Aiming at global inland water products from Sentinel data requires not only appropriate algorithms but also newly designed data processing and storage infrastructure. Data flow and data volume will exceed what is in place until now. Within the FP7 GLaSS Project we have been addressing these challenges and opportunities and prepared for the uptake of Sentinel-2 and Sentinel-3 data for global inland water applications. One central element is the GLaSS CORE System which is designed to perform data download, pre-processing including subsetting, and data distribution to subsequent distributed lake specific thematic processing. From the pick-up point, the value-adding users are further processing the data with dedicated algorithms for serving end users with inland water quality products. The data stream from the ESA GSCDA to end-users (e.g. water authorities), the GLaSS core system is built for retrieval, subsetting and mosaiking of the EO data to regions of lakes, pre-processing to a standard product, archiving of the subsets, and distribution to the users, both systematically and on-demand. The system provides cloud statistics over subsets, if required exactly over the lakes or other user defined regions of interests which enables the users to select suitable products of their interest by queries. If lakes are covered by several tiles, they will be mosaicked to one product (along track) so that the area of interest is not divided into several products. All pre-processing steps are performed with the SNAP functionality which runs on Calvalus processing system.

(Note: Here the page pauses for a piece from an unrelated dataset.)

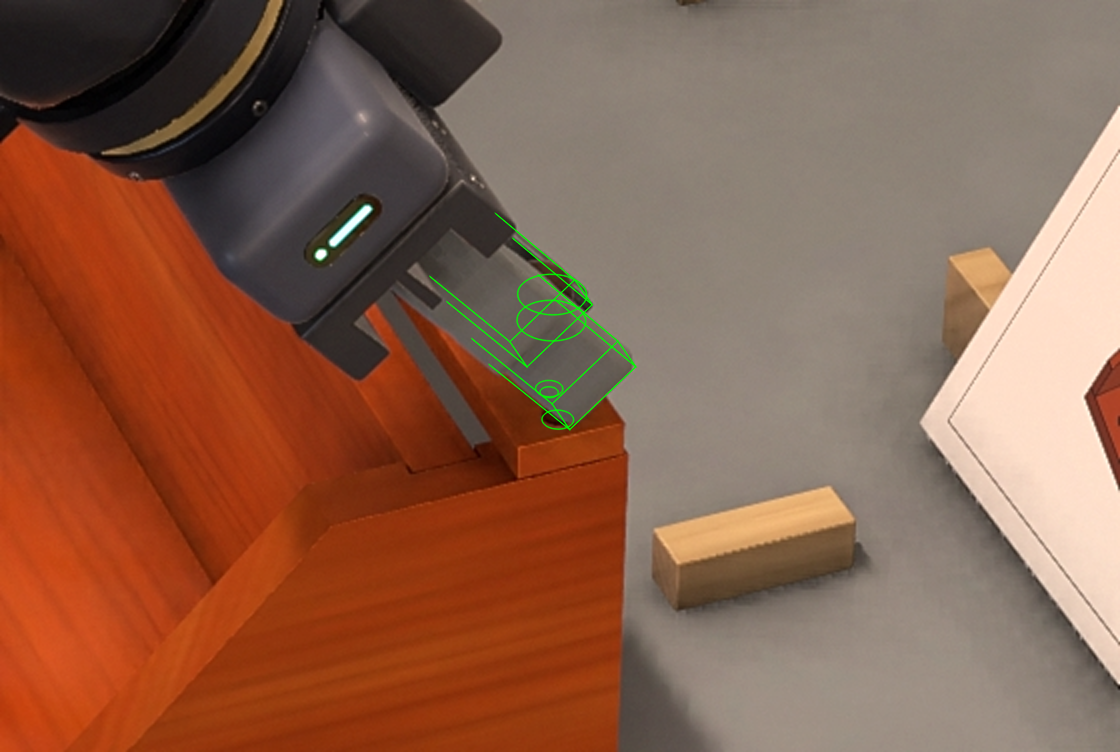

The atmospheric correction is an important algorithmic step in the production chain. It is optionally offered by the pre-processing of the core system or will be part of the downstream lake specific thematic processing. The atmospheric correction over water of Sentinel 2 is a field of ongoing research. Methods currently available are ACOLIGHT (RBINS) and an adaption of the C2RCC (Case 2 Regional CoastColour) to Landsat 8 and Sentinel 2 (in preparation at the time of abstract writing), both available in the public domain, including ESA’s SNAP for C2RCC.

The in-water processing is also subject to ongoing research. A first global processing on inland waters has been achieved within the ESA DUE DIVERSITY II project, where the version 1 of the CaLimons chain has been developed, which is now being further developed by the UK GloboLakes project and applied to 1000 lakes globally. The inland water production chain at Brockmann Consult will consist of feeding the output of the GLaSS core system into the CaLimnos thematic processing.

Currently, the inland water processing chain comprising the GLaSS CORE System and the thematic processing is systematically serving Landsat-8 data. Thanks to the Sentinel Science Data HUB, the system could already be adapted and tested to download Sentinel-2 data systematically over different lakes. It will be prepared for full data ingestion as soon as data are officially available, which is expected to take place soon after submission of this abstract.

Sentinel-3 data will be included when available and we expect to report at the time of the LPS. As part of the S3VT team, we will have early access to data and will be able to be in place with a running system end of commissioning phase.

This presentation will give an overview of the algorithms deployed to generate inland water products, based on open source algorithm (mainly through the ESA SNAP toolbox), the infrastructure of the system, the data flows, pre-processing steps included and the distribution of data.